Publicado: 20.07.2022
¡Rumbo a Kazajistán! Al menos eso pensé por la mañana. Por un lado, lamentablemente no pude salir de Karakol hasta muy tarde. La familia de Jalil estaba ocupada con una introducción escolar. En algún momento logré alcanzarlo y debía simplemente dejar la llave y el dinero en la habitación, pero ya era mediodía. Aún así, partí de buen humor, ya que la frontera estaba a solo 85 km. Primero, fue levemente cuesta arriba por una carretera bien asfaltada. Pero después de 30 kilómetros tuve que salir de la carretera principal (o eso decía mi GPS), la carretera se volvió de repente horrible. El pavimento no se podía ni siquiera llamar grava, fue una verdadera trampa para los pies. Más tarde pasé por algunos pueblos más pequeños, visiblemente muy pobres. Unos niños jugaban en la ‘carretera’, un niño corría junto a mí y gritaba con la mano abierta: ‘¡dinero, dinero!’. Nunca había visto algo así, tal vez fue la única palabra en inglés que le enseñaron en la escuela. Sin embargo, me cuesta imaginar que los turistas se pierdan a menudo allí, posteriormente, habría habido otro camino...

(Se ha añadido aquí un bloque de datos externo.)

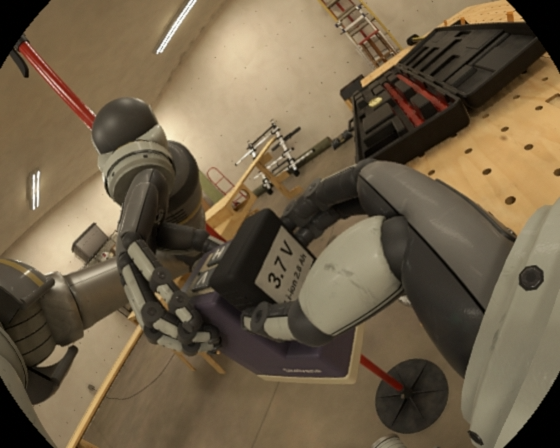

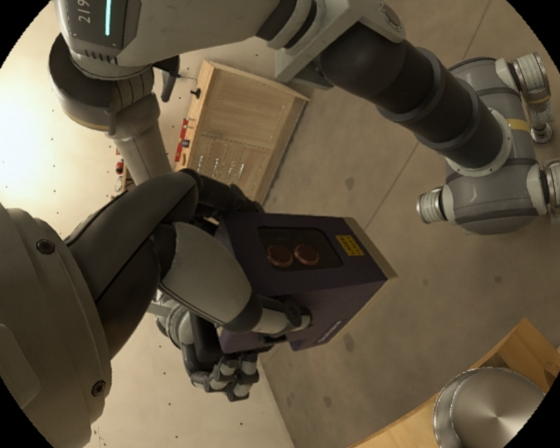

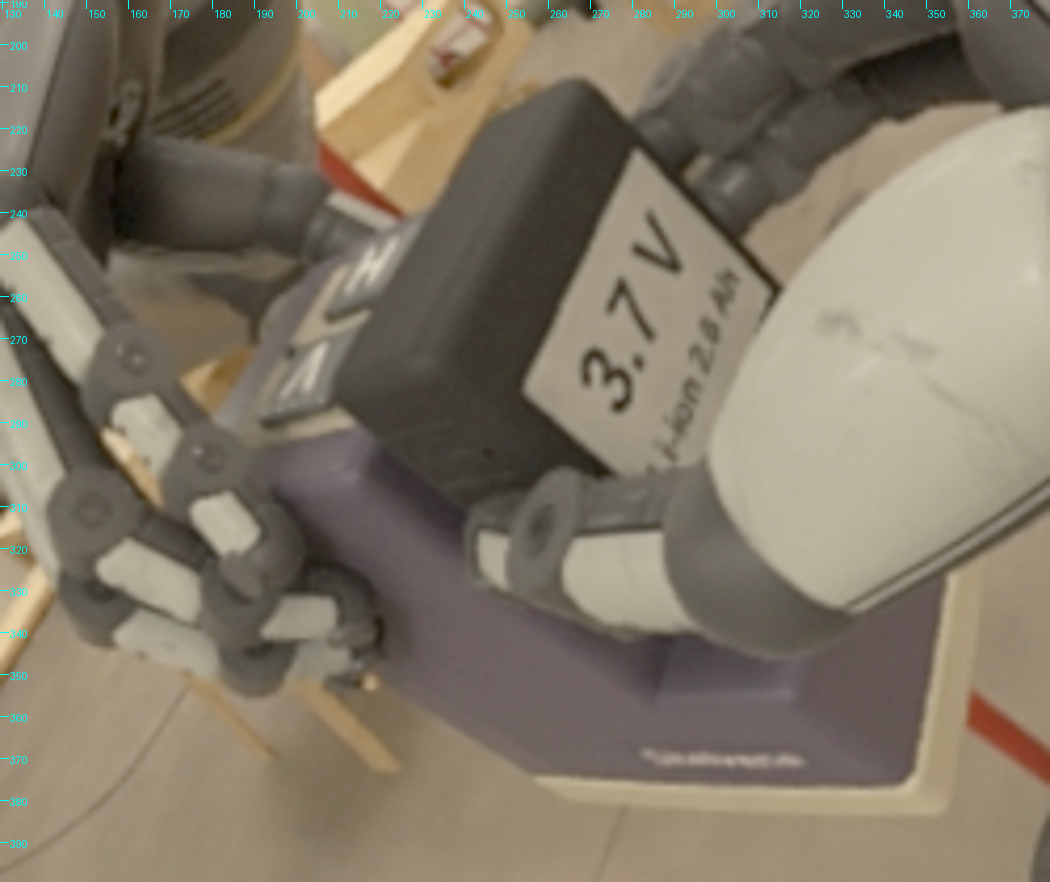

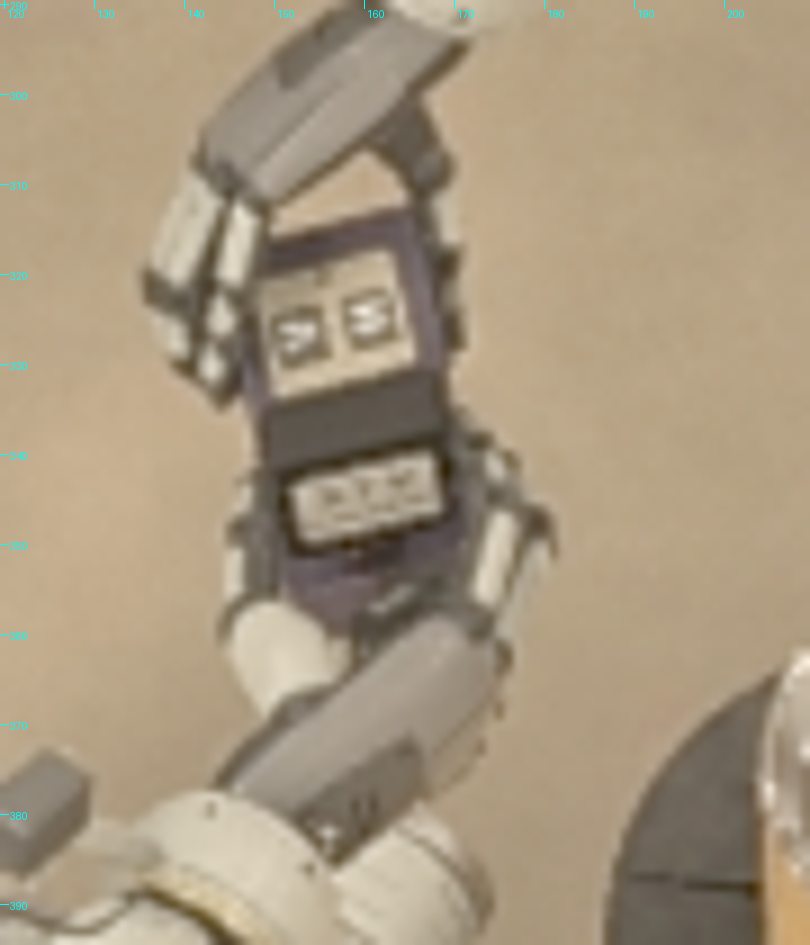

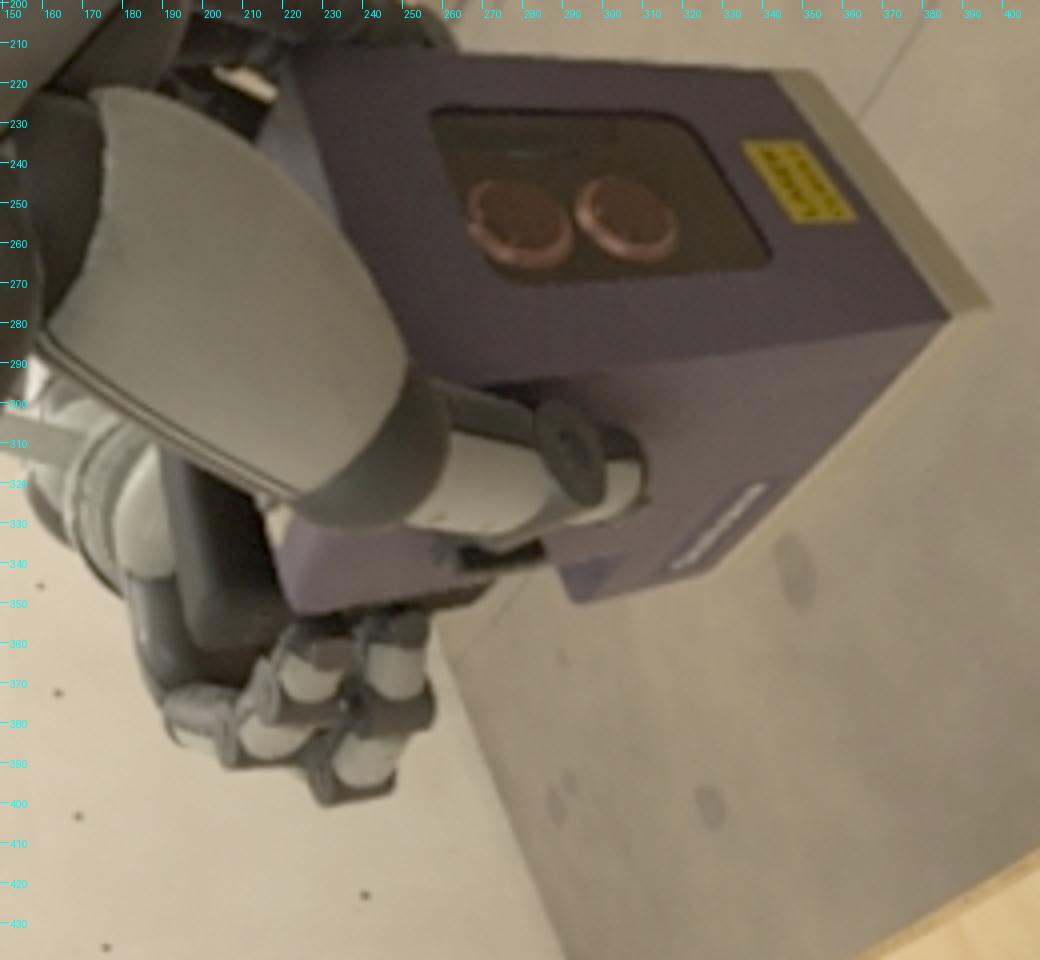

Después de una breve lluvia, llegó la coronación: solo tenía la opción de dar la vuelta e ir de regreso a Karakol, o empujar mi bicicleta montaña arriba por un camino lleno de piedras. Mi GPS lo llamaba una ‘carretera’, pero el término es posiblemente flexible. Incluso mientras empujaba me quedé tan sin aliento que tuve que tomar descansos. Al llegar a la cima, el camino mejoró un poco y vi a algunos nómadas con su ganado y sus yurts. Creo que nunca habían visto a un ciclista ahí arriba, solo coseché miradas confusas y sacudidas de cabeza. Después de unos kilómetros, volví a bajar por una pista igual de accidentada, que ni siquiera habría recorrido en una bicicleta de montaña. Algo frustrado, eventualmente llegué a una ‘carretera principal’ (que también consistía más en arena y grava), ya estaba claro que no alcanzaría Kazajistán ese día. No había oportunidades de compra ni señal, definitivamente no había oportunidades. Después de otros cinco kilómetros, monté mi tienda en un prado junto a un pequeño río y estaba seguro de que allí no me descubrirían. Tres nómadas con sus rebaños me enseñaron lo contrario; especialmente las vacas casi pisotearon mi tienda por pura confusión. Aun así, me gustó el lugar, y por la noche todo estaba tranquilo.